TORONTO, (Reuters) – World Anti-Doping Agency (WADA) inspectors have recovered doping data from a discredited Moscow laboratory, WADA said yesterday – a condition of its controversial decision in September to restore the accreditation of Russia’s anti-doping agency (RUSADA).
“This is a major breakthrough for clean sport,” said WADA President Craig Reedie in a statement. “It shows we are continuing to make real progress that simply would not have happened without the 20 September executive committee decision.”
RUSADA was suspended in 2015 after a WADA-commissioned report outlined evidence of systematic, state-backed doping in Russian athletics. Another report the following year documented more than 1,000 doping cases across dozens of sports, notably at the Winter Olympics that Russia hosted in Sochi in 2014.
With the data secured, albeit two weeks after an agreed deadline, WADA’s executive committee will now consider recommendations on RUSADA’s status from its compliance committee.
Were RUSADA to lose its accreditation again, so soon after being reinstated to howls of outrage from athletes and administrators, Russian sport would face the prospect of new sanctions.
Russia, one of the leading sporting powers, was banned from sending an official team to last year’s Winter Games in Pyeongchang, and many Russians were excluded from the 2016 Rio Games. Most Russian athletes have also been excluded from international track and field competitions since 2015.
Due to a threat of Russian interference in the collection of data and concerns for the inspectors’ safety, the CRC had said it would not send a report to the executive committee before the team had completed its work and was on its way home.
The executive committee will hold a teleconference and make their ruling on Jan. 22.

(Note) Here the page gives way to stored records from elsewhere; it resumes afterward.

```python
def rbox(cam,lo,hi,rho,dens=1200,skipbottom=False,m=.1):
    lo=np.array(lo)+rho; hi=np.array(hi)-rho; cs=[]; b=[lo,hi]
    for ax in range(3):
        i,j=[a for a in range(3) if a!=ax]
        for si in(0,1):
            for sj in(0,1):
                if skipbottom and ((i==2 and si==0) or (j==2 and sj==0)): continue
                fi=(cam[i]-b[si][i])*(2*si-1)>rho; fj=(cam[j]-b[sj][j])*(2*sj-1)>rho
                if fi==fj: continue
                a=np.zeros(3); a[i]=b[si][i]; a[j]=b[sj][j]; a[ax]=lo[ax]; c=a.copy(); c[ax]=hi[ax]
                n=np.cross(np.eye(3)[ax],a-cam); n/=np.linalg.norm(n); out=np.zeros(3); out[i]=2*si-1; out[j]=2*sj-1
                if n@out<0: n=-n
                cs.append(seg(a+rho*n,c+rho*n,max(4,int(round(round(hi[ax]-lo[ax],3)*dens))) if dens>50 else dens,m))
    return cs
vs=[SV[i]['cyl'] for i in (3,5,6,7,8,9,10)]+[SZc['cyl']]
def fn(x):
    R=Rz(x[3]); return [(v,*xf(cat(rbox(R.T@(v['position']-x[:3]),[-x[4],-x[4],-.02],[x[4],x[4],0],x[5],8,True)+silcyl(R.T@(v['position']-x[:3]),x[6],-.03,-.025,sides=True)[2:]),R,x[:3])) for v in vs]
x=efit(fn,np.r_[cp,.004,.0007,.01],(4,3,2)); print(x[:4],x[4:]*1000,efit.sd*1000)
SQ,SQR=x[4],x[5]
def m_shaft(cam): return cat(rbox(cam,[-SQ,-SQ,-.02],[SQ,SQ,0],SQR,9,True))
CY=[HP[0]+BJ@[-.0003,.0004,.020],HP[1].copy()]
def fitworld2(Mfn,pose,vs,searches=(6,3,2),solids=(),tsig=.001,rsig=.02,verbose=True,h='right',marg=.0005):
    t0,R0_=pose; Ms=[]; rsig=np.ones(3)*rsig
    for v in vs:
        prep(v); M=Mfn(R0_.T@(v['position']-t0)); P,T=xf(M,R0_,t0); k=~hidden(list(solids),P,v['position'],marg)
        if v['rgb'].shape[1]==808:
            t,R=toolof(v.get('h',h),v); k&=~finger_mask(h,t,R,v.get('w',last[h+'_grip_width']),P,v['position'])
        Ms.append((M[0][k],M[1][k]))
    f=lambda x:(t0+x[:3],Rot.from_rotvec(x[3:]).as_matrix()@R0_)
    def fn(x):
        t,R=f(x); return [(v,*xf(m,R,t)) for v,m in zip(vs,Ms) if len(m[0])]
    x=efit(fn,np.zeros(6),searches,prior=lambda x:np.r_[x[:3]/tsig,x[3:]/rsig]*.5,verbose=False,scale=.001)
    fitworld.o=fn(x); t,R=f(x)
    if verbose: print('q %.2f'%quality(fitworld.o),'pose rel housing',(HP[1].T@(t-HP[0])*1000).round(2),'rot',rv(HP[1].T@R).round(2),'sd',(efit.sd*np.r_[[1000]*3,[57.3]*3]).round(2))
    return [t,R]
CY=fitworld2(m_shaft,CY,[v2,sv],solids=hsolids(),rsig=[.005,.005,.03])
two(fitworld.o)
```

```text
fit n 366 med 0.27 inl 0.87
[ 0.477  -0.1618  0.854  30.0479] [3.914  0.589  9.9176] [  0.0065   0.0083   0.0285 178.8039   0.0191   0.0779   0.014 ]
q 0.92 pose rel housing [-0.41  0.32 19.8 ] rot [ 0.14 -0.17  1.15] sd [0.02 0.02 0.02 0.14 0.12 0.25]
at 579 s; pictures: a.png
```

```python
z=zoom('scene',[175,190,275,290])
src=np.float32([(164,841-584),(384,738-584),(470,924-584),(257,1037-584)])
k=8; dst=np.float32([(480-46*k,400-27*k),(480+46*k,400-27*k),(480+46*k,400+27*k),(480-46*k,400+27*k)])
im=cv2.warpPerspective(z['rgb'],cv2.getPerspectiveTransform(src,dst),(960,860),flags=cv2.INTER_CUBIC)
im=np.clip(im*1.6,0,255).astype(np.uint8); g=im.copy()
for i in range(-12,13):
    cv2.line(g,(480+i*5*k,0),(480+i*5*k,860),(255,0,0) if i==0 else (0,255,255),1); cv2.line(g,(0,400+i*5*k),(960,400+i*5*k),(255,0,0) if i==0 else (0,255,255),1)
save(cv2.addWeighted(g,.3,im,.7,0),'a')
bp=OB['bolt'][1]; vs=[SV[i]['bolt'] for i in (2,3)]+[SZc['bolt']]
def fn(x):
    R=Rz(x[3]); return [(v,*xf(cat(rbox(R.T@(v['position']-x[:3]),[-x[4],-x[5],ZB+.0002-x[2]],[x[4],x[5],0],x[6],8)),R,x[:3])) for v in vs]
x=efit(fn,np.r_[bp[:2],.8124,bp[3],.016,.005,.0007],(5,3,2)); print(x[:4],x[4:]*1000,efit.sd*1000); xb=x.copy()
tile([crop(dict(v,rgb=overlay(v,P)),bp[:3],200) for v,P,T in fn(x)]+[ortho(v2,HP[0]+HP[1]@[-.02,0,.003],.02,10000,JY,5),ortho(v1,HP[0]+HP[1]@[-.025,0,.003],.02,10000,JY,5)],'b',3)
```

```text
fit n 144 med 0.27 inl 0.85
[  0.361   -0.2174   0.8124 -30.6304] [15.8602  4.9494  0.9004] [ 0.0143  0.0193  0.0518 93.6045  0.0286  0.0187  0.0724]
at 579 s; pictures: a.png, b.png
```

WADA will now examine the data for any sign of tampering, while Russian authorities must ensure that any re-analysis of samples required by WADA is completed – in an accredited laboratory – by June 30.
WADA said data from the laboratory will be crucial to building strong cases against cheats, and exonerate other athletes suspected of having participated in doping.
Russia has accepted there was extensive doping in the country, but its authorities have continued to deny that any of it was state-sponsored.